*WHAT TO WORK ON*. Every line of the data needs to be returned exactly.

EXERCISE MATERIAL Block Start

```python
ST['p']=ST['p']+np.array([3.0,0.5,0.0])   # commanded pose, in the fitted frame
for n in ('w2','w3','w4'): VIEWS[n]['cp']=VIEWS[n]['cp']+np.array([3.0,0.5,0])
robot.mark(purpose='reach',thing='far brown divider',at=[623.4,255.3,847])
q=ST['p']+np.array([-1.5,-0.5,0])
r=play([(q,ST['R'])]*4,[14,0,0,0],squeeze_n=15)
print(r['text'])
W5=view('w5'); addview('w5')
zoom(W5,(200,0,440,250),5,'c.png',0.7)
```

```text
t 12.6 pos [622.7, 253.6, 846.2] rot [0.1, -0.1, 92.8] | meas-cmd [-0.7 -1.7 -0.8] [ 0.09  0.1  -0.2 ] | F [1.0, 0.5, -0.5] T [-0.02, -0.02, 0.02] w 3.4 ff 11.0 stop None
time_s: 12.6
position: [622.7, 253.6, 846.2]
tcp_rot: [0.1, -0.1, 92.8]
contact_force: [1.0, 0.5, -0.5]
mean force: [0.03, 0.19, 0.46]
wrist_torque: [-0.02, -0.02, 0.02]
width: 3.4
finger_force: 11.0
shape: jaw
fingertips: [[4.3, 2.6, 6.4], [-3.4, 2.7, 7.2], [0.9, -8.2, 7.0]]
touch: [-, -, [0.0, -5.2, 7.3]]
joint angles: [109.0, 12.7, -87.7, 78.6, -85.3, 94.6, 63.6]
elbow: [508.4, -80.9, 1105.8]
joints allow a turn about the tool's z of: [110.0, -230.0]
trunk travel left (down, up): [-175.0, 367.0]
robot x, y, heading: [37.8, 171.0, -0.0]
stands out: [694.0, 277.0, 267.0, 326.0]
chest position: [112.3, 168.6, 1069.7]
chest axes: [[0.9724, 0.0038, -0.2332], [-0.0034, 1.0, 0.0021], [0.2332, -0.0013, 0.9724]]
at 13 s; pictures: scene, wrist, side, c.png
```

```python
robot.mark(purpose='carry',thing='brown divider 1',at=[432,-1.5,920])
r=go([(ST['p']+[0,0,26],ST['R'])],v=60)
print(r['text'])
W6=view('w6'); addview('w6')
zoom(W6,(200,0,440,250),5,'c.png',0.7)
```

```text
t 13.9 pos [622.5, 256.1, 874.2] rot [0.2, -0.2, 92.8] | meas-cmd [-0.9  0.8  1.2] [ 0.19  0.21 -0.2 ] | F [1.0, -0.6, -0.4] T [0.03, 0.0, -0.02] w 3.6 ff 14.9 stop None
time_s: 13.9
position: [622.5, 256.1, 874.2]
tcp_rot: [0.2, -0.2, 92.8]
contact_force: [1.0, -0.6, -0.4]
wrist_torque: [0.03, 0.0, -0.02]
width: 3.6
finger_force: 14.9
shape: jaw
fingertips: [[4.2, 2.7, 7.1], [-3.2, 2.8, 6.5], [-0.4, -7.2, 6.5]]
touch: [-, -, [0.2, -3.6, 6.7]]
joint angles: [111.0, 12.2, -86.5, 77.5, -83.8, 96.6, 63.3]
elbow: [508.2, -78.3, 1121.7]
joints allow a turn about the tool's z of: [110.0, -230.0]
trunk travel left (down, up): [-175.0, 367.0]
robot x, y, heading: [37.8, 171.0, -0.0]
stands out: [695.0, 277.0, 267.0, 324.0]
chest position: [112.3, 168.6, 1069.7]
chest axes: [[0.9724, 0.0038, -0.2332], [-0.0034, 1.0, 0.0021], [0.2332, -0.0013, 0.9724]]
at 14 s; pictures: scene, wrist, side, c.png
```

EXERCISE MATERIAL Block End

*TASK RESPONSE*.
```python
ST['p']=ST['p']+np.array([3.0,0.5,0.0])   # commanded pose, in the fitted frame
for n in ('w2','w3','w4'): VIEWS[n]['cp']=VIEWS[n]['cp']+np.array([3.0,0.5,0])
robot.mark(purpose='reach',thing='far brown divider',at=[623.4,255.3,847])
q=ST['p']+np.array([-1.5,-0.5,0])
r=play([(q,ST['R'])]*4,[14,0,0,0],squeeze_n=15)
print(r['text'])
W5=view('w5'); addview('w5')
zoom(W5,(200,0,440,250),5,'c.png',0.7)
```

```text
t 12.6 pos [622.7, 253.6, 846.2] rot [0.1, -0.1, 92.8] | meas-cmd [-0.7 -1.7 -0.8] [ 0.09  0.1  -0.2 ] | F [1.0, 0.5, -0.5] T [-0.02, -0.02, 0.02] w 3.4 ff 11.0 stop None
time_s: 12.6
position: [622.7, 253.6, 846.2]
tcp_rot: [0.1, -0.1, 92.8]
contact_force: [1.0, 0.5, -0.5]
mean force: [0.03, 0.19, 0.46]
wrist_torque: [-0.02, -0.02, 0.02]
width: 3.4
finger_force: 11.0
shape: jaw
fingertips: [[4.3, 2.6, 6.4], [-3.4, 2.7, 7.2], [0.9, -8.2, 7.0]]
touch: [-, -, [0.0, -5.2, 7.3]]
joint angles: [109.0, 12.7, -87.7, 78.6, -85.3, 94.6, 63.6]
elbow: [508.4, -80.9, 1105.8]
joints allow a turn about the tool's z of: [110.0, -230.0]
trunk travel left (down, up): [-175.0, 367.0]
robot x, y, heading: [37.8, 171.0, -0.0]
stands out: [694.0, 277.0, 267.0, 326.0]
chest position: [112.3, 168.6, 1069.7]
chest axes: [[0.9724, 0.0038, -0.2332], [-0.0034, 1.0, 0.0021], [0.2332, -0.0013, 0.9724]]
at 13 s; pictures: scene, wrist, side, c.png
```

```python
robot.mark(purpose='carry',thing='brown divider 1',at=[432,-1.5,920])
r=go([(ST['p']+[0,0,26],ST['R'])],v=60)
print(r['text'])
W6=view('w6'); addview('w6')
zoom(W6,(200,0,440,250),5,'c.png',0.7)
```

```text
t 13.9 pos [622.5, 256.1, 874.2] rot [0.2, -0.2, 92.8] | meas-cmd [-0.9  0.8  1.2] [ 0.19  0.21 -0.2 ] | F [1.0, -0.6, -0.4] T [0.03, 0.0, -0.02] w 3.6 ff 14.9 stop None
time_s: 13.9
position: [622.5, 256.1, 874.2]
tcp_rot: [0.2, -0.2, 92.8]
contact_force: [1.0, -0.6, -0.4]
wrist_torque: [0.03, 0.0, -0.02]
width: 3.6
finger_force: 14.9
shape: jaw
fingertips: [[4.2, 2.7, 7.1], [-3.2, 2.8, 6.5], [-0.4, -7.2, 6.5]]
touch: [-, -, [0.2, -3.6, 6.7]]
joint angles: [111.0, 12.2, -86.5, 77.5, -83.8, 96.6, 63.3]
elbow: [508.2, -78.3, 1121.7]
joints allow a turn about the tool's z of: [110.0, -230.0]
trunk travel left (down, up): [-175.0, 367.0]
robot x, y, heading: [37.8, 171.0, -0.0]
stands out: [695.0, 277.0, 267.0, 324.0]
chest position: [112.3, 168.6, 1069.7]
chest axes: [[0.9724, 0.0038, -0.2332], [-0.0034, 1.0, 0.0021], [0.2332, -0.0013, 0.9724]]
at 14 s; pictures: scene, wrist, side, c.png
```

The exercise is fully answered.